Melanoma Skin Cancer Detection

Abstract

In cancer, there are over 200 different forms. Out of 200, melanoma is the deadliest form of skin cancer. The diagnostic procedure for melanoma starts with clinical screening, followed by dermoscopic analysis and histopathological examination. Melanoma skin cancer is highly curable if it gets identified at the early stages. The first step of Melanoma skin cancer diagnosis is to conduct a visual examination of the skin's affected area. Dermatologists take the dermatoscopic images of the skin lesions by the high-speed camera, which have an accuracy of 65-80% in the melanoma diagnosis without any additional technical support. With further visual examination by cancer treatment specialists and dermatoscopic images, the overall prediction rate of melanoma diagnosis raised to 75-84% accuracy. The project aims to build an automated classification system based on image processing techniques to classify skin cancer using skin lesions images.

Problem Statement

In the skin biopsy, the dermatologist takes some part of the skin lesion and examines it under the microscope.
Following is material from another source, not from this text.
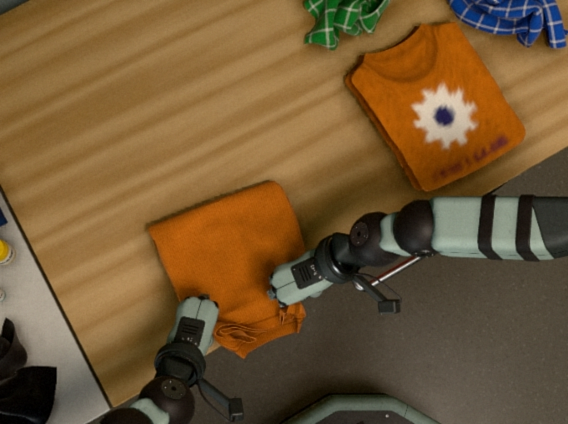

The current process takes almost a week or more, starting from getting a dermatologist appointment to getting a biopsy report. The aims to shorten the current gap to just a couple of days by providing the predictive model. The approach uses Convolutional Neural Network (CNN) to classify nine types of skin cancer from outlier lesions images. This reduction of a gap has the opportunity to impact millions of people positively.

Motivation

The overarching goal is to support the efforts to reduce the death caused by skin cancer. The primary motivation that drives the project is to use the advanced image classification technology for the well-being of the people. Computer vision has made good progress in machine learning and deep learning that are scalable across domains.

Dataset

The dataset consists of 2357 images of malignant and benign oncological diseases, which were formed from the International Skin Imaging Collaboration (ISIC). All images were sorted according to the classification taken with ISIC, and all subsets were divided into the same number of images.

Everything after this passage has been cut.